Unique HBoV infections are rare, whereas double coinfections are frequent associated with other viruses such as human Rhinovirus, Adenovirus, Norovirus or Rotavirus. In the respiratory tract, the existence of coinfection has been reported in 83% of respiratory samples, in particular associated with respiratory syncytial virus (89.5%).

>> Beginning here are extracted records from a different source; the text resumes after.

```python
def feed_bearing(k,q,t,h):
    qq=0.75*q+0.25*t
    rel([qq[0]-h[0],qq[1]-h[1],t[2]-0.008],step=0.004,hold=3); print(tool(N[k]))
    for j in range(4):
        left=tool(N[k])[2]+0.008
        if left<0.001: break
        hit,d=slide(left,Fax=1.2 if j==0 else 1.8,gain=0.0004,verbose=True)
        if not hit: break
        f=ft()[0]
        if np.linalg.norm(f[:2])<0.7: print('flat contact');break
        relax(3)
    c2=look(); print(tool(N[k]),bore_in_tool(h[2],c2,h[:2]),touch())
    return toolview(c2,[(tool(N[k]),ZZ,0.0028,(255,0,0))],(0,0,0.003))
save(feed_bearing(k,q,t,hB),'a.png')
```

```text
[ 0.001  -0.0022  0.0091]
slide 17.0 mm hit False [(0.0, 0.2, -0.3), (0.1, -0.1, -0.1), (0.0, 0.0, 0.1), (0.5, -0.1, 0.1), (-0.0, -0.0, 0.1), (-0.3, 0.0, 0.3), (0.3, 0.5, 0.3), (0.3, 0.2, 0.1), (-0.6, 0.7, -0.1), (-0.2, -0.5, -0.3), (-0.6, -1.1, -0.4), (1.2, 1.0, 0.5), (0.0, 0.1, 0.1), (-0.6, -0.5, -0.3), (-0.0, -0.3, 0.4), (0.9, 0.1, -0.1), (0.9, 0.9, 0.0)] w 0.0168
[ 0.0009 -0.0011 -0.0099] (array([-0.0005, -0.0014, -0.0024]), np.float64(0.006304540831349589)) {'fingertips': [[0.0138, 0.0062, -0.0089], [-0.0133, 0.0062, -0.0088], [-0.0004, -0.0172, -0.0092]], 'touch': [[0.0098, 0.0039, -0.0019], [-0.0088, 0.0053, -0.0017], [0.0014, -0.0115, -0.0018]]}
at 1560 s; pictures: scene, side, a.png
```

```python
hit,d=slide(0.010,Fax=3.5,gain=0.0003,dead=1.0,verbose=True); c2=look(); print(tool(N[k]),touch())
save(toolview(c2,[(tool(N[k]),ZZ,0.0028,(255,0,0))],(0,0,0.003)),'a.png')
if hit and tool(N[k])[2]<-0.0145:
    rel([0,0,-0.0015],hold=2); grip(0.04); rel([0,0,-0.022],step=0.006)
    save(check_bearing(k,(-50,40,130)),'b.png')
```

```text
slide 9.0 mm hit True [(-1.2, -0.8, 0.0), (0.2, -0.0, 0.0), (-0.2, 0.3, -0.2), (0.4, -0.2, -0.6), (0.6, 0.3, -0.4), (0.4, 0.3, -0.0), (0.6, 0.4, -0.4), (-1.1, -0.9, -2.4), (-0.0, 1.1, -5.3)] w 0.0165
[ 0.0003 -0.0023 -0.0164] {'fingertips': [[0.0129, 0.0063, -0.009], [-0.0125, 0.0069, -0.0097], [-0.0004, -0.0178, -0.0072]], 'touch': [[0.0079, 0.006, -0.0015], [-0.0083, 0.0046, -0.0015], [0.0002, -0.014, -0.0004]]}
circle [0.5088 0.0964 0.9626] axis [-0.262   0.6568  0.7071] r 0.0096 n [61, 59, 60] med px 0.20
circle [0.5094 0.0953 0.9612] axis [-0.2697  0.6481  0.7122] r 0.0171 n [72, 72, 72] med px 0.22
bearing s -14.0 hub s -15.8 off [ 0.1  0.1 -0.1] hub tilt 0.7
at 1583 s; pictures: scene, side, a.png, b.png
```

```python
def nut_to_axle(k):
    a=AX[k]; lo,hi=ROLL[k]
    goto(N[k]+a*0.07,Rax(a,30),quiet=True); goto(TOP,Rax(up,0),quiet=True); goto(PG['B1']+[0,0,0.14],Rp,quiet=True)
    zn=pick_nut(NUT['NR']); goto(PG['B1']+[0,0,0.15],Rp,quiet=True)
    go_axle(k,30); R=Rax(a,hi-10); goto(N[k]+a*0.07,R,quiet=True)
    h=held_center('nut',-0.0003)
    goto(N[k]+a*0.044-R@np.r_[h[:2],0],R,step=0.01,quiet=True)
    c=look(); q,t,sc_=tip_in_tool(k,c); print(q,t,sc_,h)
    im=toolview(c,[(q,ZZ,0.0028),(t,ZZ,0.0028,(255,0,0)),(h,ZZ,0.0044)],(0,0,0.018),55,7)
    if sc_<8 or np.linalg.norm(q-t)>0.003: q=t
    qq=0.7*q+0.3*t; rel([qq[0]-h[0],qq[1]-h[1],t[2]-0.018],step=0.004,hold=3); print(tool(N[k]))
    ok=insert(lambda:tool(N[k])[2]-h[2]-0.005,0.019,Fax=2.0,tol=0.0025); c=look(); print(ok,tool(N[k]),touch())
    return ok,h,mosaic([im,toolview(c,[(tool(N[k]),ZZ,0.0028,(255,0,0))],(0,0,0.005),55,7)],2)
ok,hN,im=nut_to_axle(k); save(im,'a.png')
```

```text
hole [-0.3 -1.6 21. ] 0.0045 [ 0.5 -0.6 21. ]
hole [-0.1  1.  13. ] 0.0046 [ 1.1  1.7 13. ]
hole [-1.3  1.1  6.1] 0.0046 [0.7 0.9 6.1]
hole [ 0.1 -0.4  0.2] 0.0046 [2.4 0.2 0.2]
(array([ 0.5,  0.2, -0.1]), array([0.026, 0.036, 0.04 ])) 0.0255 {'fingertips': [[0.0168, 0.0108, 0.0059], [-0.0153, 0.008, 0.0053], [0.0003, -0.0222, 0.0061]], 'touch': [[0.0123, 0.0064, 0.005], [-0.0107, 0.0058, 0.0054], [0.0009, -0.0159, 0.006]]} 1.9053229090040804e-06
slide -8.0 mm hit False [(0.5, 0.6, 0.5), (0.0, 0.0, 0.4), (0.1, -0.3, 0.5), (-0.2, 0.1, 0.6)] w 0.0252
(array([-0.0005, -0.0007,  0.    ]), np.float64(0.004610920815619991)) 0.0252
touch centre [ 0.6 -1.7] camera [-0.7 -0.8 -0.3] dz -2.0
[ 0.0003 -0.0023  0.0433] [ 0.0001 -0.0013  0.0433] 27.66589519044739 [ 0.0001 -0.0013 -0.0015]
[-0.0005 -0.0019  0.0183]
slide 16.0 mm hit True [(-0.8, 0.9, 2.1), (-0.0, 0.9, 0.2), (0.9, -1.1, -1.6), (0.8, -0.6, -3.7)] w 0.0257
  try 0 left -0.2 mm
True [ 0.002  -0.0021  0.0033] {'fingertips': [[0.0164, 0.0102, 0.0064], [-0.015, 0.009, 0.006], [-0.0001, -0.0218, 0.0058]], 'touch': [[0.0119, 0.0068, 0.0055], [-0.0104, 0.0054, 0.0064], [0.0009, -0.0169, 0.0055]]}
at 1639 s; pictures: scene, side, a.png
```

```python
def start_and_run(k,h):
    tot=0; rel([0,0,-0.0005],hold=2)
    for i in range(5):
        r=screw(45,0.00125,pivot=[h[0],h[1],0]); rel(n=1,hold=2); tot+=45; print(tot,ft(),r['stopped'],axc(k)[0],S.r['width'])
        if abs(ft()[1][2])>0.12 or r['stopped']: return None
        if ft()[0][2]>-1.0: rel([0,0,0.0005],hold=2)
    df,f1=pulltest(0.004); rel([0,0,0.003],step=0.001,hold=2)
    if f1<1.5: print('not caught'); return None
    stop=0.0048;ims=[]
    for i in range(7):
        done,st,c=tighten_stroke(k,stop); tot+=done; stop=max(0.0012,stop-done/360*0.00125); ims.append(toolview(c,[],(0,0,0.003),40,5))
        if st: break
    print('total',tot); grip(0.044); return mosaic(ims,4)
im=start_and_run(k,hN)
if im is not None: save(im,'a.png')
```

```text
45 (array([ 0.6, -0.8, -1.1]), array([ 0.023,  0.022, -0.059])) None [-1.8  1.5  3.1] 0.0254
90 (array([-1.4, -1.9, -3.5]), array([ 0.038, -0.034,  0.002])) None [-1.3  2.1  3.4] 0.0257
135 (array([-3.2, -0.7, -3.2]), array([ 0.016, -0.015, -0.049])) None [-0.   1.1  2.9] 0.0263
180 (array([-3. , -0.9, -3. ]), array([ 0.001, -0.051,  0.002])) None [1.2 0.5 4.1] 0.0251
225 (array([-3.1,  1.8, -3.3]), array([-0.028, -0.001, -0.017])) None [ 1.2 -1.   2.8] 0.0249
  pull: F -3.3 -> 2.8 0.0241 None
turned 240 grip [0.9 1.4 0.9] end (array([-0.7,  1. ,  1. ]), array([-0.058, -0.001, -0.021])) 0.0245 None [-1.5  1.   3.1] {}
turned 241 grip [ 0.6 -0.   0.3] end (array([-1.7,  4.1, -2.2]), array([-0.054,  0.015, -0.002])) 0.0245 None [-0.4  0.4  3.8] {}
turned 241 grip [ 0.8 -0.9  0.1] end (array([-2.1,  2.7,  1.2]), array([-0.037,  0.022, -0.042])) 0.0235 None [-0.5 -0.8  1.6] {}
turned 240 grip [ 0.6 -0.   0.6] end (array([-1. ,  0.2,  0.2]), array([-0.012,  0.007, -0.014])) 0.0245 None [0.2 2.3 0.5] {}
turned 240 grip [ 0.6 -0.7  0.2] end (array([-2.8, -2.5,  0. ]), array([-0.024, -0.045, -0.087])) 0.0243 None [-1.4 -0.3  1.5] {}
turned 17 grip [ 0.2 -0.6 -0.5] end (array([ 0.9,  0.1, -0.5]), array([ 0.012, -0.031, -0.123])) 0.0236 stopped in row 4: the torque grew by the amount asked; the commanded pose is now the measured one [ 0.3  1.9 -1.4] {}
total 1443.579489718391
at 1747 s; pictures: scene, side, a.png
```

HBoV1 can be detected in samples of nasopharyngeal aspirate in immunocompetent subjects up to 6 months after infection. This fact would facilitate its detection along with other viruses that at the same time could facilitate the reactivation of the latent virus during superinfection. The virus has little tropism in the human organism and has been found in lymphatic tissue.
Relevant clinical infections requiring hospitalization are associated with coinfections with up to 6 different pathogens in the same subject. It has been pointed out that when there is a high viral load (> 104 copies/mL), it is statistically associated with more serious clinical manifestations and more long-lasting hospitalization, although this fact has not been confirmed by others.
Diagnosis
The main method to detect human Bocavirus infections (HBoV) in respiratory or intestinal samples has been conventional PCR, followed by nested PCR and real-time PCR (rt-PCR).
PCR allows detection in nasopharyngeal aspirates, bronchoalveolar lavage, stool, serum and urine, using the amplification of NP1, NS1 and/or VP1/2 genes. The NP1 and NS1 regions are more conserved than VP1/2, so they are the preferred targets. Real time PCR (rt-PCR) has the advantage over conventional PCR of being more specific and rapid with a sensitivity of 100% and a specificity of 94% and 93% respectively for tests with NP1 and VP1.
Also, serological methods have been developed to detect specific antibodies in serum samples such as western-blot, immunofluorescence and ELISA for IgG and IgM, including antibody avidity tests to differentiate antibodies from primary or secondary infections. However, considering that Bocaviruses are very prevalent and can establish persistent infections, the interpretation of the results is just as complicated as the molecular detection tests (PCR).